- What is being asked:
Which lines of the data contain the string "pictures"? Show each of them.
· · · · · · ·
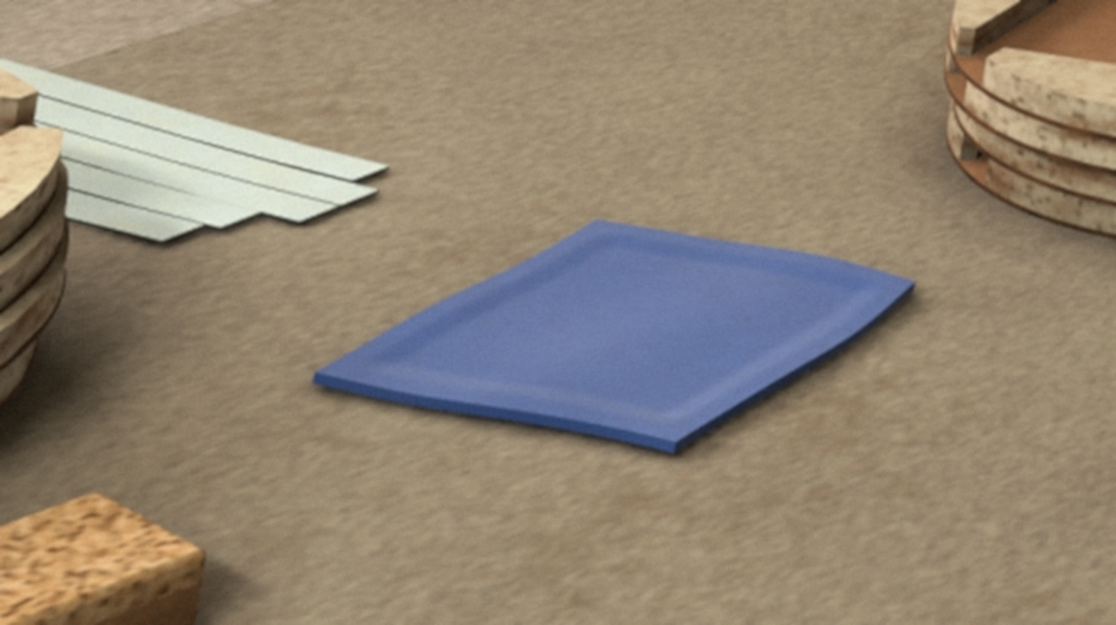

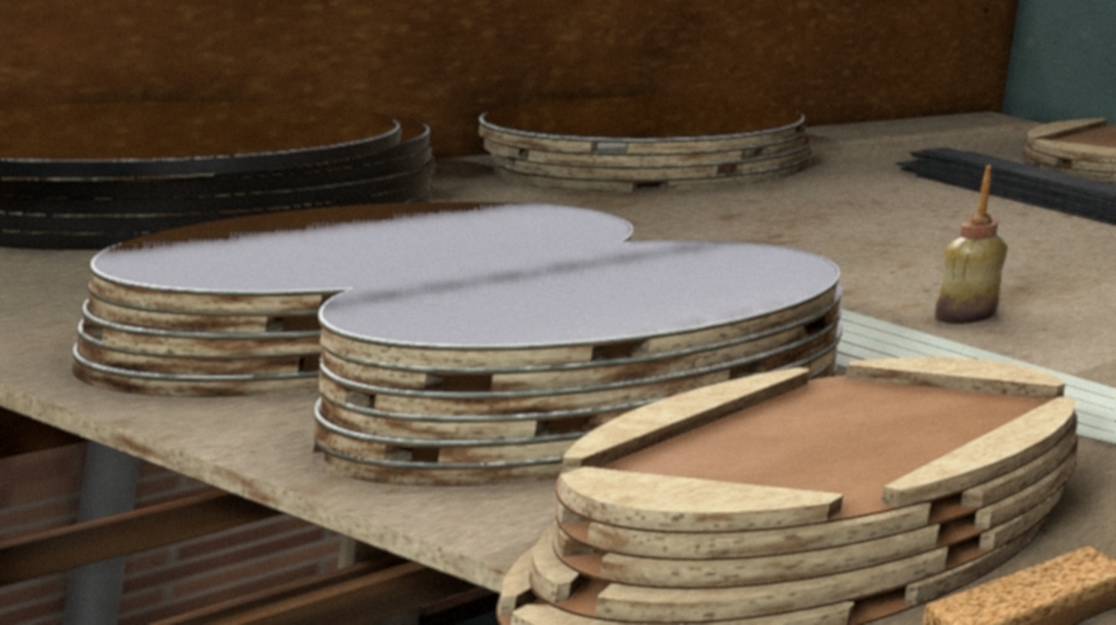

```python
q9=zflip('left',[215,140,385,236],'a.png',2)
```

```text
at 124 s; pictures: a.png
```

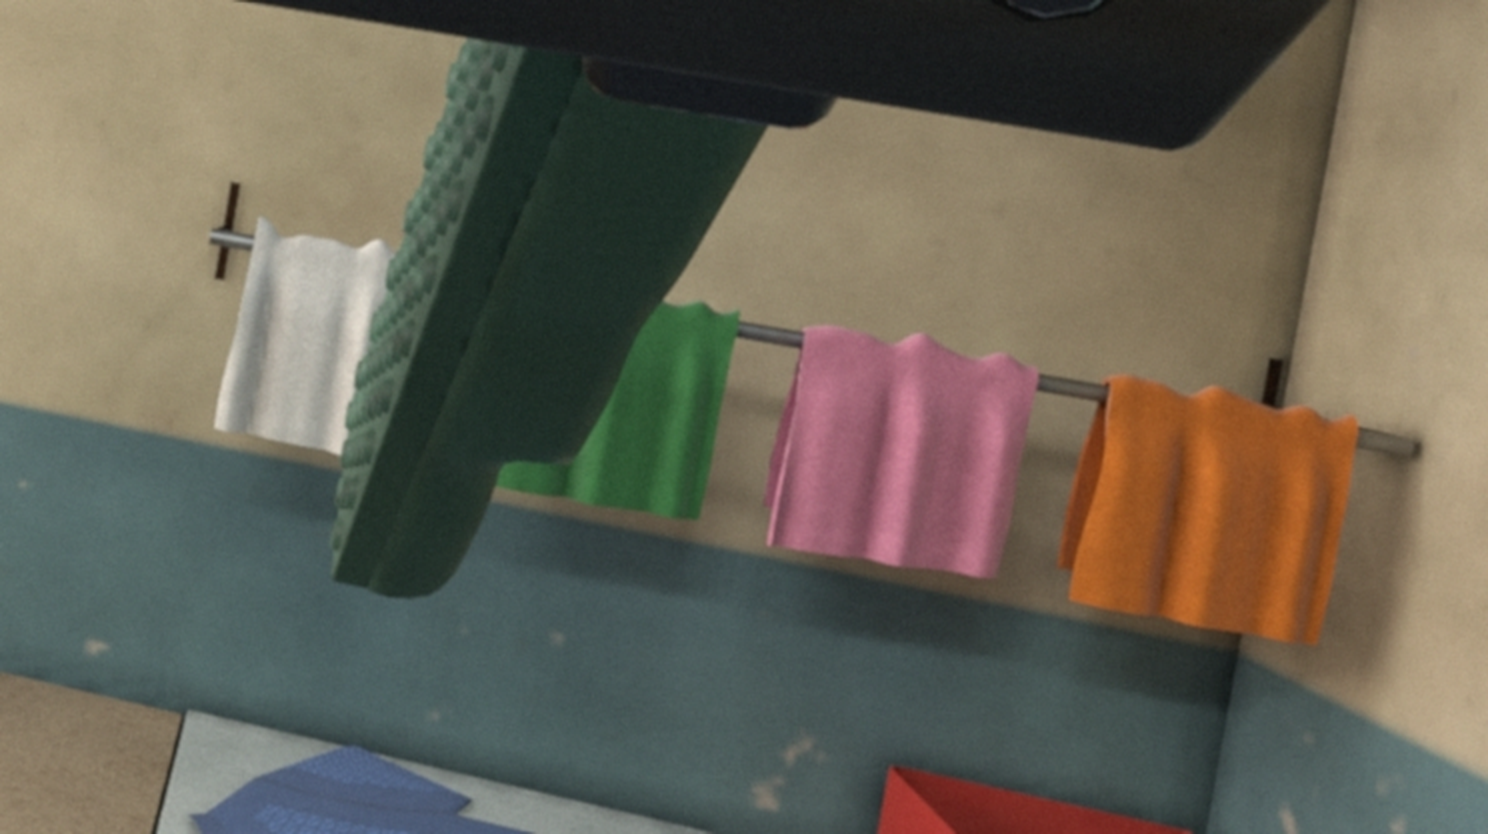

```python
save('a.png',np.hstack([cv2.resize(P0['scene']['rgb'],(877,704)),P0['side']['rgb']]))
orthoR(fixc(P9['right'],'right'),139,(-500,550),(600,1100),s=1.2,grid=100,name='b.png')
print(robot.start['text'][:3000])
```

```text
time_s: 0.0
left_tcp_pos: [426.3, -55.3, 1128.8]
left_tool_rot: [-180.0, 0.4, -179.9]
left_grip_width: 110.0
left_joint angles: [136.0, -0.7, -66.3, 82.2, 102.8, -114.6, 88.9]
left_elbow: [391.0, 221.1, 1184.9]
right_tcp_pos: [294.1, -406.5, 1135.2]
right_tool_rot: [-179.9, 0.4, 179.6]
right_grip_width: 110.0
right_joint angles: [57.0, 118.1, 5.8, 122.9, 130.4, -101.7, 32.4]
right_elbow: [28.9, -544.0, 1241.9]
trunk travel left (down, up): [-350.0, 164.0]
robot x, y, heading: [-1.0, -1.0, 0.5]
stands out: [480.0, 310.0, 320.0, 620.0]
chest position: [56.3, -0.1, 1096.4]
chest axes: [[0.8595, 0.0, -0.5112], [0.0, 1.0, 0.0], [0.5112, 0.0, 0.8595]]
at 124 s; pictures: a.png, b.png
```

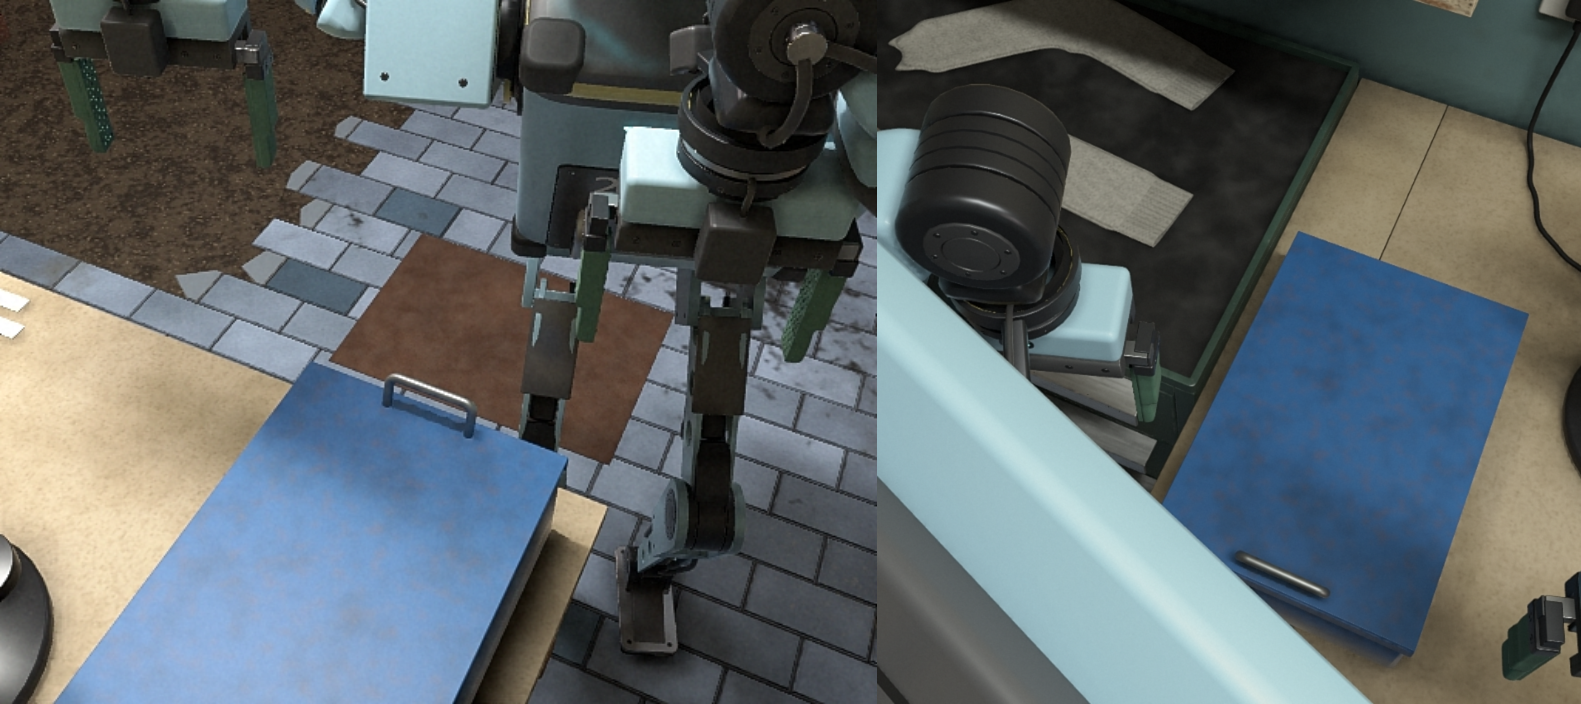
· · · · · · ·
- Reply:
at 124 s; pictures: a.png
at 124 s; pictures: a.png, b.png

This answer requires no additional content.